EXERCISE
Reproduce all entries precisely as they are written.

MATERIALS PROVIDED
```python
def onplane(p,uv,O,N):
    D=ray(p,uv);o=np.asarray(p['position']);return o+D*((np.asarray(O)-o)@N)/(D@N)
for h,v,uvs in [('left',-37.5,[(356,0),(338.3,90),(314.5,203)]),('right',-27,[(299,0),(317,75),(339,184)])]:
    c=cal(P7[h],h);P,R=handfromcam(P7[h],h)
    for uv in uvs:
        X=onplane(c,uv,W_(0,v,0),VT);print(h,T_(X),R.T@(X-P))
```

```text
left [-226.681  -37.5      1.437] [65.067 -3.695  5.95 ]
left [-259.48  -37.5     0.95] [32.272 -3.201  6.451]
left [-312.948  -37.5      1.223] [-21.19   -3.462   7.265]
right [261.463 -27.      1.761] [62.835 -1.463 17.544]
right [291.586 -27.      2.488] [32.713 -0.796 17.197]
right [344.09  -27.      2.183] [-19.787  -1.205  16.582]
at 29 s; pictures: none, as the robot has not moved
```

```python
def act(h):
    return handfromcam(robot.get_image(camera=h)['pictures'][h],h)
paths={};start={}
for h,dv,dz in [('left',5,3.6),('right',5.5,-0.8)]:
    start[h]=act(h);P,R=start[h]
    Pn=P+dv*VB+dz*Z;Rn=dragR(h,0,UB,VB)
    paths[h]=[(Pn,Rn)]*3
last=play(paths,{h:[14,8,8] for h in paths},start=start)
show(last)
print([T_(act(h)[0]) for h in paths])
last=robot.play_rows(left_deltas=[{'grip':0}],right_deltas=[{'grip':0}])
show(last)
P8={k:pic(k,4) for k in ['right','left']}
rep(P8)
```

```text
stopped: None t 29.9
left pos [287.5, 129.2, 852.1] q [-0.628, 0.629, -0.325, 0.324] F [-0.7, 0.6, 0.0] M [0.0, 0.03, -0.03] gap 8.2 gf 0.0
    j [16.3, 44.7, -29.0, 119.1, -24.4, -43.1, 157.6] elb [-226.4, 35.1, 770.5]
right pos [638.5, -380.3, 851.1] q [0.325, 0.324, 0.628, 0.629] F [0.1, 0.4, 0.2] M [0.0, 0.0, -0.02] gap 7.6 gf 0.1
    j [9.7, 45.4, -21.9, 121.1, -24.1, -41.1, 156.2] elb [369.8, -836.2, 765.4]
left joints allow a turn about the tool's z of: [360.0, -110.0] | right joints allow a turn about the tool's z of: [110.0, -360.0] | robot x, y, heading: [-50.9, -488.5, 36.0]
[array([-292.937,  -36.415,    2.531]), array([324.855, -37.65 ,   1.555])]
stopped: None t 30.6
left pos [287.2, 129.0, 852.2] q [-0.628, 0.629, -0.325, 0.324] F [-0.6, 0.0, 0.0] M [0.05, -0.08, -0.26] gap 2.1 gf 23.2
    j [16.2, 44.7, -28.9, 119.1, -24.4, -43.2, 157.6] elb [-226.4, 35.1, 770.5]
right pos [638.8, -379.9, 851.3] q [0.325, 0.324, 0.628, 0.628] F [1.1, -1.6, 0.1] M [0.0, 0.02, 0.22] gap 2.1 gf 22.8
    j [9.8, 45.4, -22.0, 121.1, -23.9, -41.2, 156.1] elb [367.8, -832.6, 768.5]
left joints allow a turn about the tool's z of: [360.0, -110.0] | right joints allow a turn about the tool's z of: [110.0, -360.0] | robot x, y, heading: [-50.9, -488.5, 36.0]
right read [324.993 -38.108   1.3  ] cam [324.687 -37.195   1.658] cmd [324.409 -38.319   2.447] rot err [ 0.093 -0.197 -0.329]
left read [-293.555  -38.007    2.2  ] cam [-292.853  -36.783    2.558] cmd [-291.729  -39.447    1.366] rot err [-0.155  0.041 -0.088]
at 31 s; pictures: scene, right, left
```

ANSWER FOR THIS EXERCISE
```python
def onplane(p,uv,O,N):
    D=ray(p,uv);o=np.asarray(p['position']);return o+D*((np.asarray(O)-o)@N)/(D@N)
for h,v,uvs in [('left',-37.5,[(356,0),(338.3,90),(314.5,203)]),('right',-27,[(299,0),(317,75),(339,184)])]:
    c=cal(P7[h],h);P,R=handfromcam(P7[h],h)
    for uv in uvs:
        X=onplane(c,uv,W_(0,v,0),VT);print(h,T_(X),R.T@(X-P))
```

```text
left [-226.681  -37.5      1.437] [65.067 -3.695  5.95 ]
left [-259.48  -37.5     0.95] [32.272 -3.201  6.451]
left [-312.948  -37.5      1.223] [-21.19   -3.462   7.265]
right [261.463 -27.      1.761] [62.835 -1.463 17.544]
right [291.586 -27.      2.488] [32.713 -0.796 17.197]
right [344.09  -27.      2.183] [-19.787  -1.205  16.582]
at 29 s; pictures: none, as the robot has not moved
```

```python
def act(h):
    return handfromcam(robot.get_image(camera=h)['pictures'][h],h)
paths={};start={}
for h,dv,dz in [('left',5,3.6),('right',5.5,-0.8)]:
    start[h]=act(h);P,R=start[h]
    Pn=P+dv*VB+dz*Z;Rn=dragR(h,0,UB,VB)
    paths[h]=[(Pn,Rn)]*3
last=play(paths,{h:[14,8,8] for h in paths},start=start)
show(last)
print([T_(act(h)[0]) for h in paths])
last=robot.play_rows(left_deltas=[{'grip':0}],right_deltas=[{'grip':0}])
show(last)
P8={k:pic(k,4) for k in ['right','left']}
rep(P8)
```

```text
stopped: None t 29.9
left pos [287.5, 129.2, 852.1] q [-0.628, 0.629, -0.325, 0.324] F [-0.7, 0.6, 0.0] M [0.0, 0.03, -0.03] gap 8.2 gf 0.0
    j [16.3, 44.7, -29.0, 119.1, -24.4, -43.1, 157.6] elb [-226.4, 35.1, 770.5]
right pos [638.5, -380.3, 851.1] q [0.325, 0.324, 0.628, 0.629] F [0.1, 0.4, 0.2] M [0.0, 0.0, -0.02] gap 7.6 gf 0.1
    j [9.7, 45.4, -21.9, 121.1, -24.1, -41.1, 156.2] elb [369.8, -836.2, 765.4]
left joints allow a turn about the tool's z of: [360.0, -110.0] | right joints allow a turn about the tool's z of: [110.0, -360.0] | robot x, y, heading: [-50.9, -488.5, 36.0]
[array([-292.937,  -36.415,    2.531]), array([324.855, -37.65 ,   1.555])]
stopped: None t 30.6
left pos [287.2, 129.0, 852.2] q [-0.628, 0.629, -0.325, 0.324] F [-0.6, 0.0, 0.0] M [0.05, -0.08, -0.26] gap 2.1 gf 23.2
    j [16.2, 44.7, -28.9, 119.1, -24.4, -43.2, 157.6] elb [-226.4, 35.1, 770.5]
right pos [638.8, -379.9, 851.3] q [0.325, 0.324, 0.628, 0.628] F [1.1, -1.6, 0.1] M [0.0, 0.02, 0.22] gap 2.1 gf 22.8
    j [9.8, 45.4, -22.0, 121.1, -23.9, -41.2, 156.1] elb [367.8, -832.6, 768.5]
left joints allow a turn about the tool's z of: [360.0, -110.0] | right joints allow a turn about the tool's z of: [110.0, -360.0] | robot x, y, heading: [-50.9, -488.5, 36.0]
right read [324.993 -38.108   1.3  ] cam [324.687 -37.195   1.658] cmd [324.409 -38.319   2.447] rot err [ 0.093 -0.197 -0.329]
left read [-293.555  -38.007    2.2  ] cam [-292.853  -36.783    2.558] cmd [-291.729  -39.447    1.366] rot err [-0.155  0.041 -0.088]
at 31 s; pictures: scene, right, left
```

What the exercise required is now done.